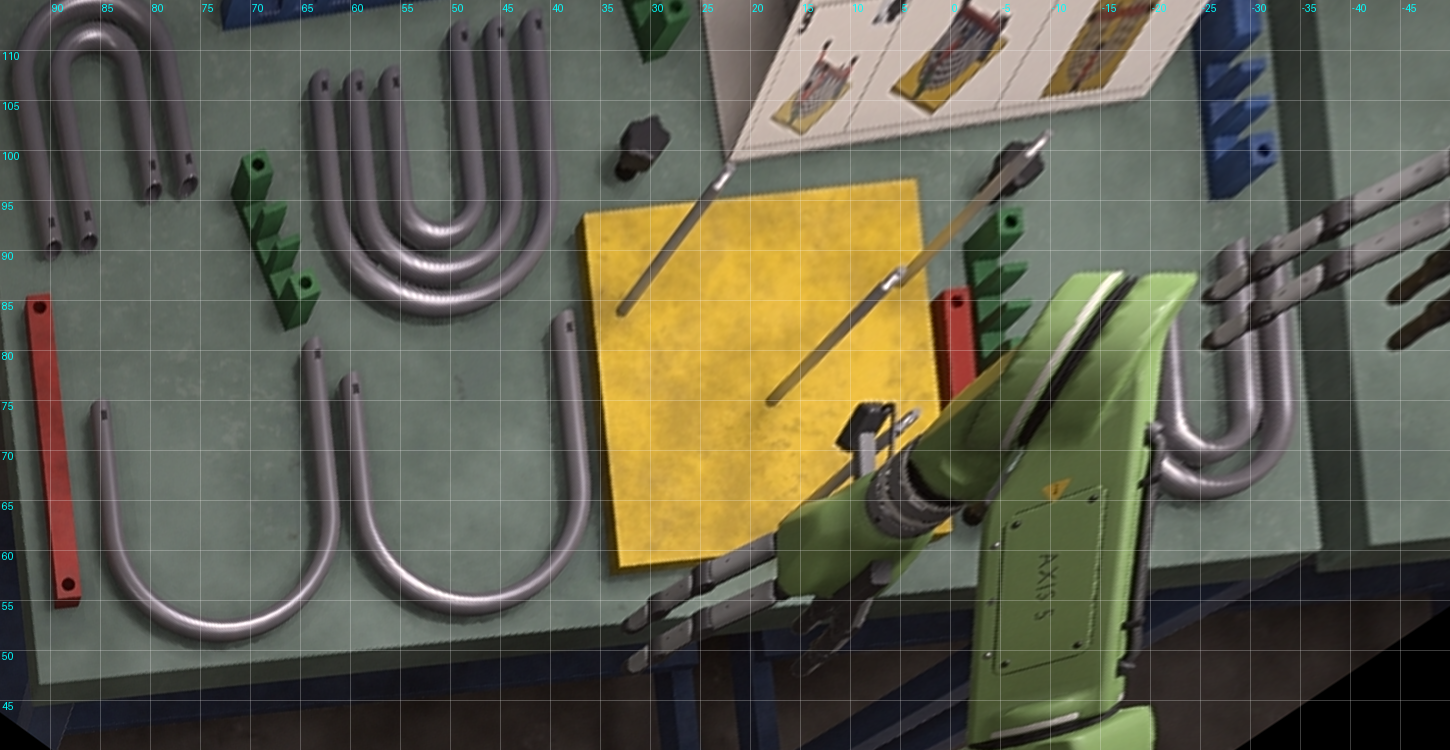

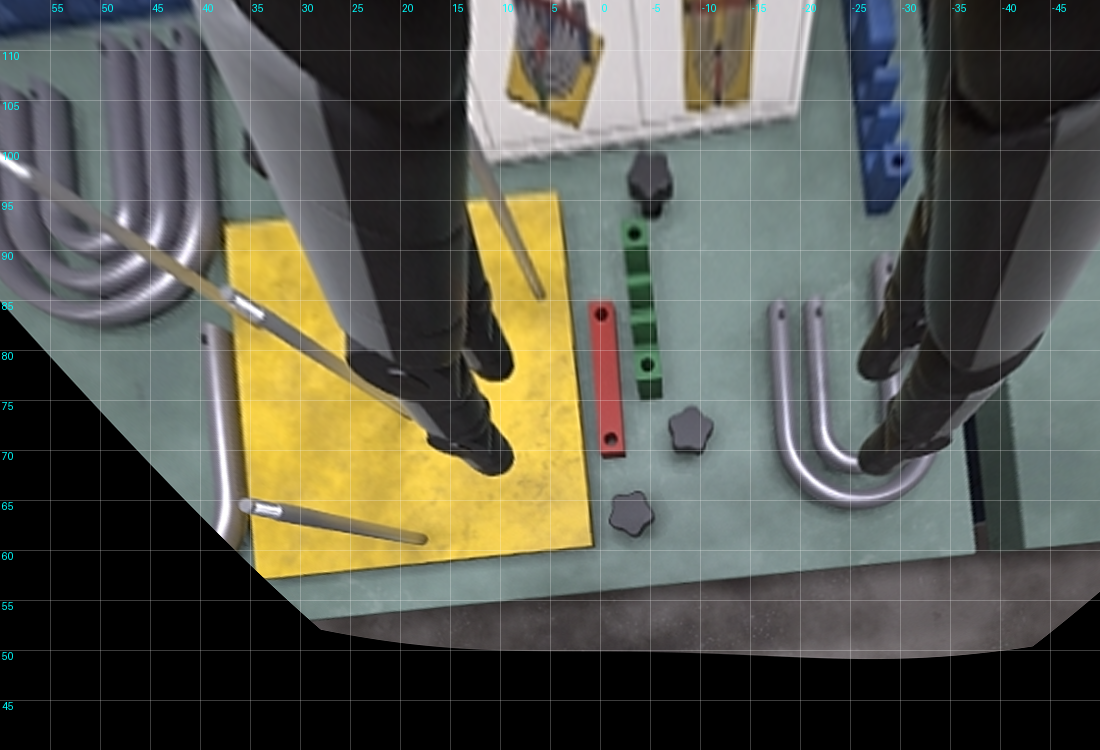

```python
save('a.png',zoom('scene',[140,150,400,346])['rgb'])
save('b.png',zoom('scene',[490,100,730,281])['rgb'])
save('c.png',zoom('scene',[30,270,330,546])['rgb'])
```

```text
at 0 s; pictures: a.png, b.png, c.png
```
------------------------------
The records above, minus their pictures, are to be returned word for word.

```python
save('a.png',zoom('scene',[140,150,400,346])['rgb'])
save('b.png',zoom('scene',[490,100,730,281])['rgb'])
save('c.png',zoom('scene',[30,270,330,546])['rgb'])
```

```text
at 0 s; pictures: a.png, b.png, c.png
```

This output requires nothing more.